Durante os sete dias em que ficou presa, a mulher contou que esteve na presença do carcereiro durante dois turnos de trabalho dele. Na segunda vez, assim que assumiu o posto e entrou na carceragem, o policial a abraçou, disse que estava com saudades e aproveitou para passar a mão na sua nádega.

Com medo, a vítima esperava o carcereiro dormir ou alguma visita chegar, para tomar banho em segurança. Além de intimidá-la, o policial afirmava que ela ficaria presa por 30 dias e que, por esse motivo, era melhor que cooperasse com ele.

A vítima não responde mais a nenhum processo e estuda a possibilidade de representar contra o carcereiro.

A outra denunciante, uma detenta de 36 anos, estava tomando banho no interior da cela, quando percebeu a cortina sendo puxada por uma mão masculina. Era o carcereiro Carlos, conta. Rapidamente, ela se enrolou nas roupas que tinha, o empurrou e gritou alto o suficiente para alertar outra policial civil.

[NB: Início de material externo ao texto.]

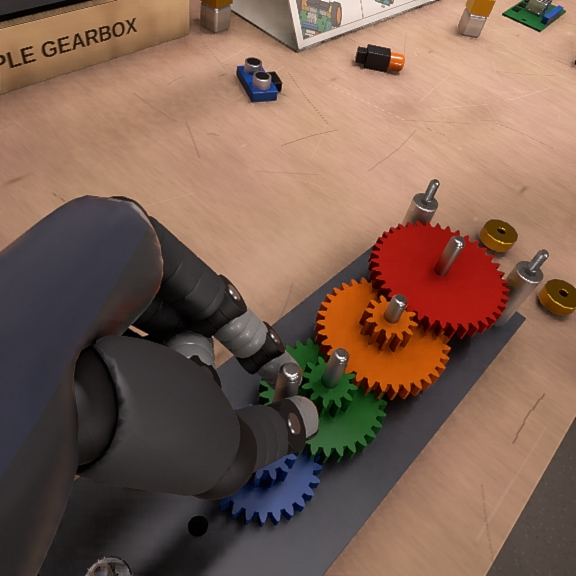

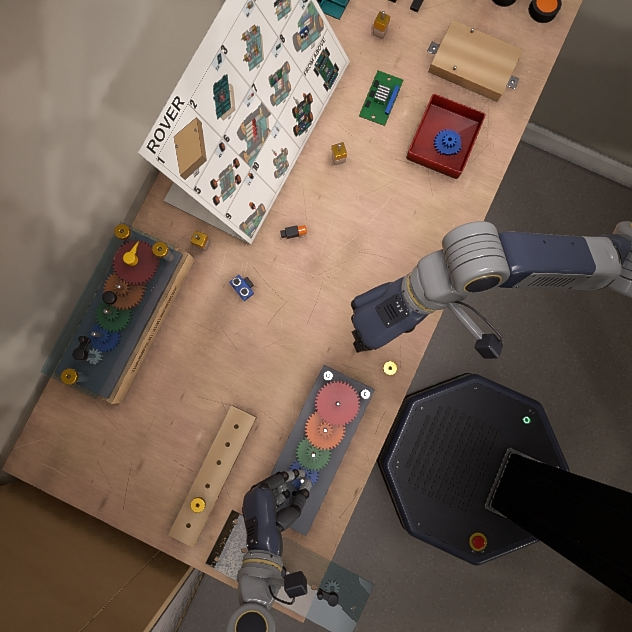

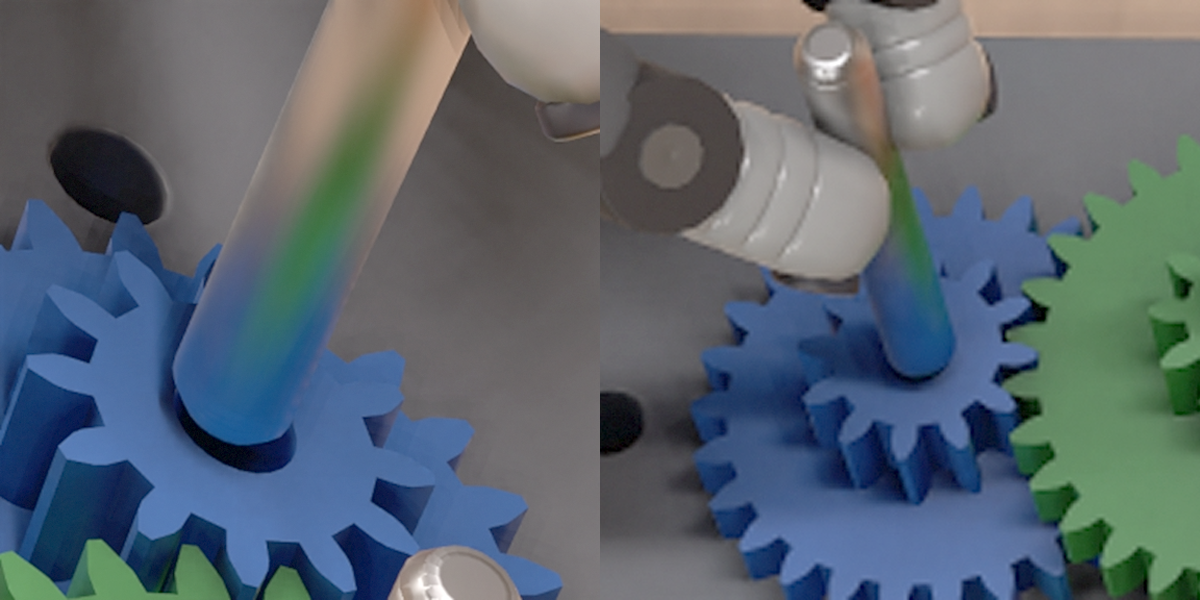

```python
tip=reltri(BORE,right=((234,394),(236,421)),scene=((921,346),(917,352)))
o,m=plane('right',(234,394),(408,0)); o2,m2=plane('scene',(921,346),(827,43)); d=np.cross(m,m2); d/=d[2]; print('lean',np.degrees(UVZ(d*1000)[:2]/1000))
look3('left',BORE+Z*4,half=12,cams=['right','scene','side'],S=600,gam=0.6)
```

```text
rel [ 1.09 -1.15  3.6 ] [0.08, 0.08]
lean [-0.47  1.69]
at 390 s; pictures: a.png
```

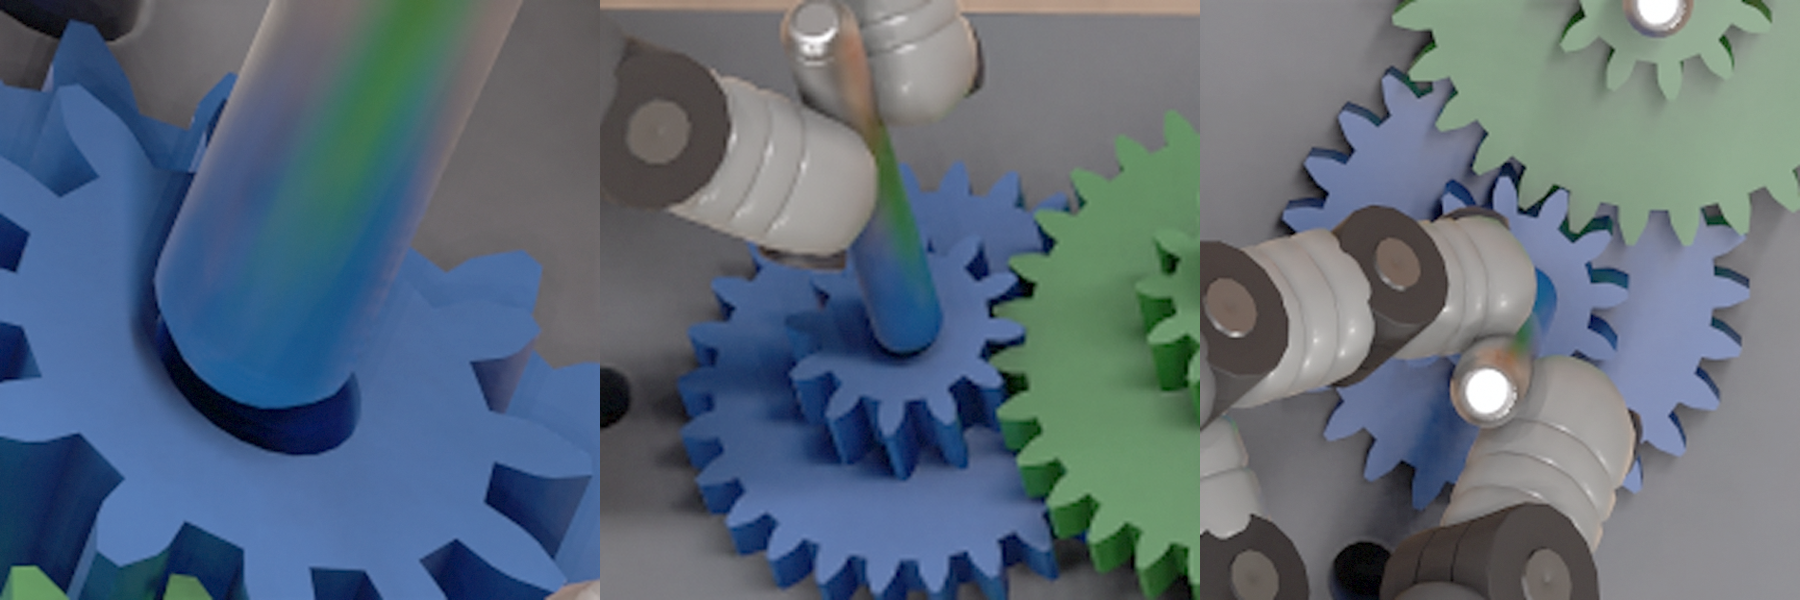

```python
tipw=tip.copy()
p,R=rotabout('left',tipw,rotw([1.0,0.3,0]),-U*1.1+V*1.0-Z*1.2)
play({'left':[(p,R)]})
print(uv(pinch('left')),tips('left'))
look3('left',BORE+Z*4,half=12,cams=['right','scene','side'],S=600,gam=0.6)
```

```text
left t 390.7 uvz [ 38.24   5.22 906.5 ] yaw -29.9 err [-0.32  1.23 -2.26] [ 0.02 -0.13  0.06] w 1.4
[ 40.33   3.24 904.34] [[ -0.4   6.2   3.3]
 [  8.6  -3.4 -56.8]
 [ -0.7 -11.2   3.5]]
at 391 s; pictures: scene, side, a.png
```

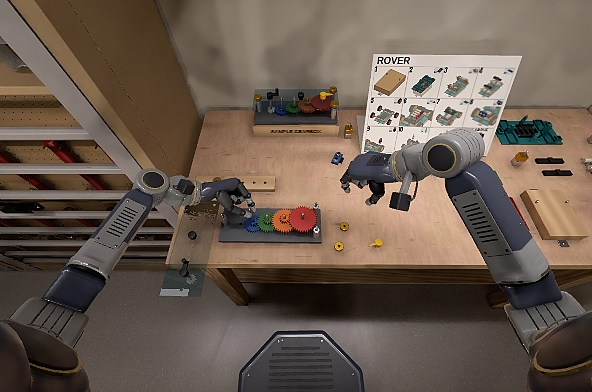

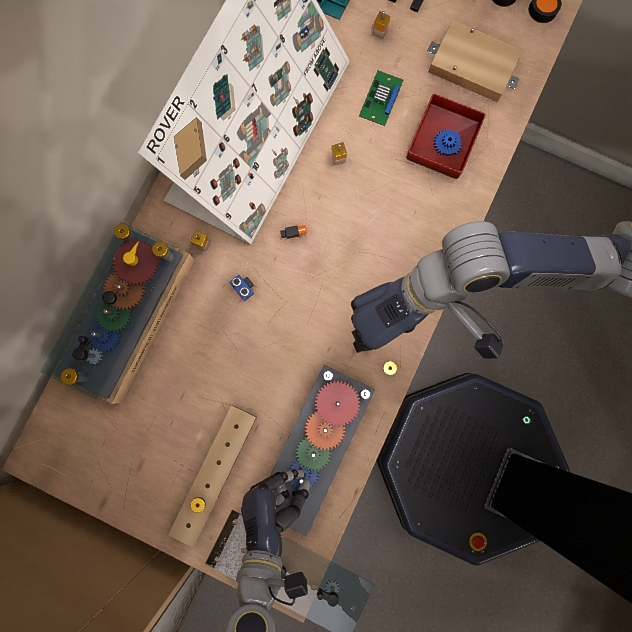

O fato aconteceu dias após ter dado entrada na carceragem da delegacia de Barueri, presa temporariamente, em dezembro de 2021. A vítima descreve o carcereiro como agressivo e "psicopata".

Durante os 30 dias em que ficou presa até ter a prisão convertida em domiciliar, a vítima presenciou uma série de situações constrangedoras. Ela denuncia que foi xingada, humilhada e assediada. A mulher conta que, na frente de outros policiais, o carcereiro se comportava de maneira diferente, o que a impedia de denunciar, porque desconfiava que ninguém fosse acreditar na sua versão.

Ela relata que se sentia intimidada não só pelo comportamento agressivo mas também pela arma que o homem carregava no coldre.

Investigação A última denúncia foi apresentada por Ketlyn. Ela estava detida no local após ser presa em flagrante por tráfico de drogas. Na noite de sábado , segundo seu advogado, Amadeu de França, Ketlyn foi abordada pelo policial em uma sala dentro da carceragem. No cômodo, o policial civil a teria estuprado.

De acordo com Amadeu, a carceragem do distrito policial recebe mulheres presas temporariamente e também possui outras duas celas, em andar superior, para menores infratores. Ketlyn estava no local de maneira excepcional.

Segundo o boletim de ocorrência, a princípio o policial negou qualquer relação com Ketlyn. Ainda no domingo, o homem prestou um novo depoimento em que admitiu ter tido relação sexual com a jovem, mas que teria sido consensual.

O advogado da vítima só teve acesso ao novo relato na noite da terça-feira. No documento, Carlos diz que Ketlyn "se insinuou" para ele, querendo benefícios em troca de relações sexuais.

Ao ser entrevistada no plantão policial, a vítima contou que havia sido abusada sexualmente pelo carcereiro. Foi requisitada perícia no local onde a vítima denunciou ter acontecido a agressão, além de exame para constatação de conjunção carnal e toxicológico para Ketlyn, no Hospital Pérola Byington.

Foram requisitados exames para constatação de lesão corporal, exame toxicológico e coleta de material biológico de Carlos para possível teste de confronto, segundo o boletim de ocorrência. O perito coletou vestígios de material biológico no móvel, onde, segundo informações, houve o estupro.

Até um parecer do Judiciário, Ketlyn permanece no CDP (Centro de Detenção Provisória) de Franco da Rocha, para onde foi transferida.